The annual U.S. military budget is about $700 billion. Suppose that President Trump and his allies in Congress, inspired by Williams' article, decided to divert 2% of U.S military spending toward identifying our society's moral wrongdoing, with half of that 2% going to ethicists and the other half to other relevant disciplines. Assuming that the annual cost of employing a philosopher is $150,000 (about half salary, about half benefits and indirect costs), the resulting $7 billion could hire about 50,000 ethicists.
[With 50,000 more ethicists, these empty chairs could be filled!]
Two percent of the military budget seems like a small expenditure to substantially reduce the risk that we unwittingly perpetrate the moral equivalent of institutionalized slavery or the Holocaust, don't you think? A B2 bomber costs about $1-$2 billion. The U.S. government might want to consider a few bomber-for-philosopher swaps.
I write this partly in jest of course, but also partly seriously. If society invested more in moral philosophy -- and it needn't be a whole lot more, compared to the size of military budgets -- and if society took the results of that investment seriously, giving its philosophers prestige, attention, and policy influence, we might be morally far better off as a people.

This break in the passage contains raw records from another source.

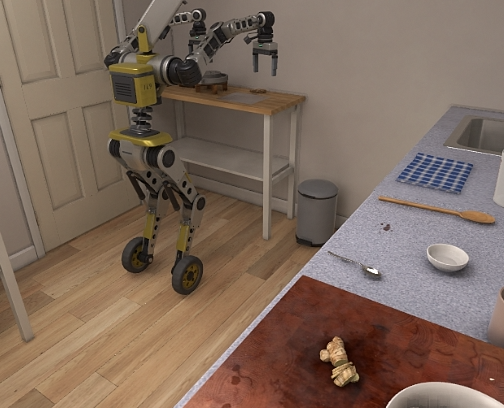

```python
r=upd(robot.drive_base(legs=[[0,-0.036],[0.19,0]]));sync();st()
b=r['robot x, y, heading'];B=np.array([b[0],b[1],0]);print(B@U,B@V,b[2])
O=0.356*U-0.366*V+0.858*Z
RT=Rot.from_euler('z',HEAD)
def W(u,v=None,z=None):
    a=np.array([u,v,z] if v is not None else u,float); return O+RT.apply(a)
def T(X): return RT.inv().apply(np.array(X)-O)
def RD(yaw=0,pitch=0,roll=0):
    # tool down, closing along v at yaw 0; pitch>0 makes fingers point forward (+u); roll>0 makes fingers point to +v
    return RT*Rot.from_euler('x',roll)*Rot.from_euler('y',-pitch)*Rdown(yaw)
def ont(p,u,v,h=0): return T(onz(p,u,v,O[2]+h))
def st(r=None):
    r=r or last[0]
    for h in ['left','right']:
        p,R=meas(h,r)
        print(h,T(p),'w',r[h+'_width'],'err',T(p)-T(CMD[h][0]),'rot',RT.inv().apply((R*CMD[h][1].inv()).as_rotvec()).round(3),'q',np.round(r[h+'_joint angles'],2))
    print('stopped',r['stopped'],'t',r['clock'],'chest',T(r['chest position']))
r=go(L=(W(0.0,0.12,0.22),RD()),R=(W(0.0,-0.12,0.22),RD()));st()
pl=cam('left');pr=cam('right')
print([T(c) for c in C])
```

We might. But I also think about the ancient Athenians, the ancient Chinese, and the early 20th-century Germans. Despite the flourishing of philosophy in these times and places, the cultures did not appear to avoid moral catastrophe: The ancient Athenians were slave-owners who engaged in military conquest and genocide (perhaps even more than their neighbors, if we're grading on a curve), the flourishing of philosophy in ancient China coincided with the moral catastrophe of the period of the Warring States, and the Germans perpetrated the Holocaust and helped initiate World War II (with some of the greatest philosophers, including Heidegger and Frege, on the nationalistic, anti-Semitic, political right).
Now maybe these societies would have produced even worse moral catastrophes if philosophers had not also been flourishing in them, but I see no particular reason to think so. If there's a correlation between the flourishing of philosophy and the perpetration of social evil, the relationship appears to be, if anything, positive. This observation fits with my general concerns about the not-very-moral behavior of professional ethicists and philosophers' apparent skill at post-hoc rationalization.
I'm not sure how skeptical to be. I hesitate to suggest that a massive infusion of social capital into philosophical ethics couldn't have a large positive impact on the moral choices we as a society make. It might be truly awesome and transformative, if done in the right way. But what would be the right way?